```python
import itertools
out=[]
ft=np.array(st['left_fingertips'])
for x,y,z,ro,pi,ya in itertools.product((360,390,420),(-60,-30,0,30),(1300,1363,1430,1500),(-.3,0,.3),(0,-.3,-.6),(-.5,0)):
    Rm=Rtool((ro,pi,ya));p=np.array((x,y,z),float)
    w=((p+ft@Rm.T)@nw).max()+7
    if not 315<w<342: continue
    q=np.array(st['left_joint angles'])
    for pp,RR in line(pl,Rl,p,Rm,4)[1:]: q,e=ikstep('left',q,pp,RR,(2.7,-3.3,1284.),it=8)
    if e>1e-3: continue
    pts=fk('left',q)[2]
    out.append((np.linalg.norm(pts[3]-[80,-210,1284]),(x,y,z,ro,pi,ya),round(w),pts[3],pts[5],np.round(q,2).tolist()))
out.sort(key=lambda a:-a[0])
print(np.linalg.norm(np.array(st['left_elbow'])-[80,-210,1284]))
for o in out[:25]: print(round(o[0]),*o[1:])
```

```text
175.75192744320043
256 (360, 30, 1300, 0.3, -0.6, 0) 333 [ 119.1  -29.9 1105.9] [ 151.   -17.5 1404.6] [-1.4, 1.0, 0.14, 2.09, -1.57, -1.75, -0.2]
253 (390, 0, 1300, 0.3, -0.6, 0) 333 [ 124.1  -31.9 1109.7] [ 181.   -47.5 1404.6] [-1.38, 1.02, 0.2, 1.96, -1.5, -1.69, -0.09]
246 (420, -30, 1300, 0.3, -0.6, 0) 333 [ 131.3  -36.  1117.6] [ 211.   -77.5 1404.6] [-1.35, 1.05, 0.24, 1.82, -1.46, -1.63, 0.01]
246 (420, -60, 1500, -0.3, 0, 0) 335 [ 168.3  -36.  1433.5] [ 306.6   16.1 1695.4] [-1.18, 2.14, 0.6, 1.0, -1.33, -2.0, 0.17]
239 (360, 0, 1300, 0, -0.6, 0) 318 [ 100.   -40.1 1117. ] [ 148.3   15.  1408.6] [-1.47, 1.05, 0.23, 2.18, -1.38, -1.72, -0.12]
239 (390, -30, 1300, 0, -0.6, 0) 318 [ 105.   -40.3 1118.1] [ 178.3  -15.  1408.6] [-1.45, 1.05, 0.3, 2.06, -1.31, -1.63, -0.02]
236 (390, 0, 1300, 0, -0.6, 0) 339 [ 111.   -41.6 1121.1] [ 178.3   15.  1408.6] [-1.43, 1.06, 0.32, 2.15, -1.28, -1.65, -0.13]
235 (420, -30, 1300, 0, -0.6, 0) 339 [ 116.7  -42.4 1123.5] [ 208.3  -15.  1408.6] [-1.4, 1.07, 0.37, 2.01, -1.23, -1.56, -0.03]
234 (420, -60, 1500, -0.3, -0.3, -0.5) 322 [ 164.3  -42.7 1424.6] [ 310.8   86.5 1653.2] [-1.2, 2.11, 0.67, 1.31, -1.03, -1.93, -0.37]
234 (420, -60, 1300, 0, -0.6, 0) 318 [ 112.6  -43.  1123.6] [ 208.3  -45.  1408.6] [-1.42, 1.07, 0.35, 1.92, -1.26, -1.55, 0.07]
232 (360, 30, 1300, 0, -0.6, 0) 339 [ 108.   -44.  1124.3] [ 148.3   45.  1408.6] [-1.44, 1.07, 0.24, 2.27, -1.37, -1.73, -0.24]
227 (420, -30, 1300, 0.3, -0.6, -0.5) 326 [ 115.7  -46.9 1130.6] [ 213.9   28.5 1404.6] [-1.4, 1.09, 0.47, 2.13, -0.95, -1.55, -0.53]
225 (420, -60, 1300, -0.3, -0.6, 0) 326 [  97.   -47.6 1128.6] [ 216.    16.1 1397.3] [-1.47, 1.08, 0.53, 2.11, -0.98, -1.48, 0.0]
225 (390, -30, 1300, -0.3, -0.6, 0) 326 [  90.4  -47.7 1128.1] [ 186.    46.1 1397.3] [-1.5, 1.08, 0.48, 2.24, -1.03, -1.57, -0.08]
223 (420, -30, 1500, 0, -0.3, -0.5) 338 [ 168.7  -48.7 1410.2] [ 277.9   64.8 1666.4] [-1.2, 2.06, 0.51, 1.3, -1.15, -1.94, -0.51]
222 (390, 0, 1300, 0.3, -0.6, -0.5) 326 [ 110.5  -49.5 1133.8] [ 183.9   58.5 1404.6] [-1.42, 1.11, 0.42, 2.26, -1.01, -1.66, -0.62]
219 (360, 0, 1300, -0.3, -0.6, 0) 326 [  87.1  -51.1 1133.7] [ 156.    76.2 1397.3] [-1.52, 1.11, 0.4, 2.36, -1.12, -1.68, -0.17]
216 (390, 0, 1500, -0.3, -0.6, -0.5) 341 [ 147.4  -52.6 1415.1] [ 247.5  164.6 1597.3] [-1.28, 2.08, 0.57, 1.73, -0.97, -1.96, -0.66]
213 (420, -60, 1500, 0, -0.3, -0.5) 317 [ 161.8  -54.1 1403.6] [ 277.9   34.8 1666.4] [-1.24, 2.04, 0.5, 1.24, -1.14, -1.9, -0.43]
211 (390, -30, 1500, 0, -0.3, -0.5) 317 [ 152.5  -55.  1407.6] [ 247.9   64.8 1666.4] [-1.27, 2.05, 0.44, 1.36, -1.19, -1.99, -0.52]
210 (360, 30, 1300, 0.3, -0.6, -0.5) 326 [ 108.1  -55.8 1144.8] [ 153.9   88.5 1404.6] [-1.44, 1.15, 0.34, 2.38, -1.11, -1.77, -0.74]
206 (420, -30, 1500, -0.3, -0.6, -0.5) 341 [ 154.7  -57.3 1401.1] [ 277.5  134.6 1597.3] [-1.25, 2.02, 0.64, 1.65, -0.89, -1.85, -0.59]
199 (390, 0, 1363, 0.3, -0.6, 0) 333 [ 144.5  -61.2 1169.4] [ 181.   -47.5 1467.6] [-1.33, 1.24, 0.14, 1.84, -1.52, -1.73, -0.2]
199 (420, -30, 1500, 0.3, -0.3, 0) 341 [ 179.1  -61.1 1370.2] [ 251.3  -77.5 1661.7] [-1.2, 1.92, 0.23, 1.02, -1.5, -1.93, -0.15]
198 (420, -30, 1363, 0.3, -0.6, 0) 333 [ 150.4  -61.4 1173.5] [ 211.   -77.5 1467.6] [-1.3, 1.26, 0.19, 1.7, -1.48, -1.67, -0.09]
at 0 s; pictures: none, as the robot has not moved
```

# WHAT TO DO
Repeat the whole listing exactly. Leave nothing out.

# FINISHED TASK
```python
import itertools
out=[]
ft=np.array(st['left_fingertips'])
for x,y,z,ro,pi,ya in itertools.product((360,390,420),(-60,-30,0,30),(1300,1363,1430,1500),(-.3,0,.3),(0,-.3,-.6),(-.5,0)):
    Rm=Rtool((ro,pi,ya));p=np.array((x,y,z),float)
    w=((p+ft@Rm.T)@nw).max()+7
    if not 315<w<342: continue
    q=np.array(st['left_joint angles'])
    for pp,RR in line(pl,Rl,p,Rm,4)[1:]: q,e=ikstep('left',q,pp,RR,(2.7,-3.3,1284.),it=8)
    if e>1e-3: continue
    pts=fk('left',q)[2]
    out.append((np.linalg.norm(pts[3]-[80,-210,1284]),(x,y,z,ro,pi,ya),round(w),pts[3],pts[5],np.round(q,2).tolist()))
out.sort(key=lambda a:-a[0])
print(np.linalg.norm(np.array(st['left_elbow'])-[80,-210,1284]))
for o in out[:25]: print(round(o[0]),*o[1:])
```

```text
175.75192744320043
256 (360, 30, 1300, 0.3, -0.6, 0) 333 [ 119.1  -29.9 1105.9] [ 151.   -17.5 1404.6] [-1.4, 1.0, 0.14, 2.09, -1.57, -1.75, -0.2]
253 (390, 0, 1300, 0.3, -0.6, 0) 333 [ 124.1  -31.9 1109.7] [ 181.   -47.5 1404.6] [-1.38, 1.02, 0.2, 1.96, -1.5, -1.69, -0.09]
246 (420, -30, 1300, 0.3, -0.6, 0) 333 [ 131.3  -36.  1117.6] [ 211.   -77.5 1404.6] [-1.35, 1.05, 0.24, 1.82, -1.46, -1.63, 0.01]
246 (420, -60, 1500, -0.3, 0, 0) 335 [ 168.3  -36.  1433.5] [ 306.6   16.1 1695.4] [-1.18, 2.14, 0.6, 1.0, -1.33, -2.0, 0.17]
239 (360, 0, 1300, 0, -0.6, 0) 318 [ 100.   -40.1 1117. ] [ 148.3   15.  1408.6] [-1.47, 1.05, 0.23, 2.18, -1.38, -1.72, -0.12]
239 (390, -30, 1300, 0, -0.6, 0) 318 [ 105.   -40.3 1118.1] [ 178.3  -15.  1408.6] [-1.45, 1.05, 0.3, 2.06, -1.31, -1.63, -0.02]
236 (390, 0, 1300, 0, -0.6, 0) 339 [ 111.   -41.6 1121.1] [ 178.3   15.  1408.6] [-1.43, 1.06, 0.32, 2.15, -1.28, -1.65, -0.13]
235 (420, -30, 1300, 0, -0.6, 0) 339 [ 116.7  -42.4 1123.5] [ 208.3  -15.  1408.6] [-1.4, 1.07, 0.37, 2.01, -1.23, -1.56, -0.03]
234 (420, -60, 1500, -0.3, -0.3, -0.5) 322 [ 164.3  -42.7 1424.6] [ 310.8   86.5 1653.2] [-1.2, 2.11, 0.67, 1.31, -1.03, -1.93, -0.37]
234 (420, -60, 1300, 0, -0.6, 0) 318 [ 112.6  -43.  1123.6] [ 208.3  -45.  1408.6] [-1.42, 1.07, 0.35, 1.92, -1.26, -1.55, 0.07]
232 (360, 30, 1300, 0, -0.6, 0) 339 [ 108.   -44.  1124.3] [ 148.3   45.  1408.6] [-1.44, 1.07, 0.24, 2.27, -1.37, -1.73, -0.24]
227 (420, -30, 1300, 0.3, -0.6, -0.5) 326 [ 115.7  -46.9 1130.6] [ 213.9   28.5 1404.6] [-1.4, 1.09, 0.47, 2.13, -0.95, -1.55, -0.53]
225 (420, -60, 1300, -0.3, -0.6, 0) 326 [  97.   -47.6 1128.6] [ 216.    16.1 1397.3] [-1.47, 1.08, 0.53, 2.11, -0.98, -1.48, 0.0]
225 (390, -30, 1300, -0.3, -0.6, 0) 326 [  90.4  -47.7 1128.1] [ 186.    46.1 1397.3] [-1.5, 1.08, 0.48, 2.24, -1.03, -1.57, -0.08]
223 (420, -30, 1500, 0, -0.3, -0.5) 338 [ 168.7  -48.7 1410.2] [ 277.9   64.8 1666.4] [-1.2, 2.06, 0.51, 1.3, -1.15, -1.94, -0.51]
222 (390, 0, 1300, 0.3, -0.6, -0.5) 326 [ 110.5  -49.5 1133.8] [ 183.9   58.5 1404.6] [-1.42, 1.11, 0.42, 2.26, -1.01, -1.66, -0.62]
219 (360, 0, 1300, -0.3, -0.6, 0) 326 [  87.1  -51.1 1133.7] [ 156.    76.2 1397.3] [-1.52, 1.11, 0.4, 2.36, -1.12, -1.68, -0.17]
216 (390, 0, 1500, -0.3, -0.6, -0.5) 341 [ 147.4  -52.6 1415.1] [ 247.5  164.6 1597.3] [-1.28, 2.08, 0.57, 1.73, -0.97, -1.96, -0.66]
213 (420, -60, 1500, 0, -0.3, -0.5) 317 [ 161.8  -54.1 1403.6] [ 277.9   34.8 1666.4] [-1.24, 2.04, 0.5, 1.24, -1.14, -1.9, -0.43]
211 (390, -30, 1500, 0, -0.3, -0.5) 317 [ 152.5  -55.  1407.6] [ 247.9   64.8 1666.4] [-1.27, 2.05, 0.44, 1.36, -1.19, -1.99, -0.52]
210 (360, 30, 1300, 0.3, -0.6, -0.5) 326 [ 108.1  -55.8 1144.8] [ 153.9   88.5 1404.6] [-1.44, 1.15, 0.34, 2.38, -1.11, -1.77, -0.74]
206 (420, -30, 1500, -0.3, -0.6, -0.5) 341 [ 154.7  -57.3 1401.1] [ 277.5  134.6 1597.3] [-1.25, 2.02, 0.64, 1.65, -0.89, -1.85, -0.59]
199 (390, 0, 1363, 0.3, -0.6, 0) 333 [ 144.5  -61.2 1169.4] [ 181.   -47.5 1467.6] [-1.33, 1.24, 0.14, 1.84, -1.52, -1.73, -0.2]
199 (420, -30, 1500, 0.3, -0.3, 0) 341 [ 179.1  -61.1 1370.2] [ 251.3  -77.5 1661.7] [-1.2, 1.92, 0.23, 1.02, -1.5, -1.93, -0.15]
198 (420, -30, 1363, 0.3, -0.6, 0) 333 [ 150.4  -61.4 1173.5] [ 211.   -77.5 1467.6] [-1.3, 1.26, 0.19, 1.7, -1.48, -1.67, -0.09]
at 0 s; pictures: none, as the robot has not moved
```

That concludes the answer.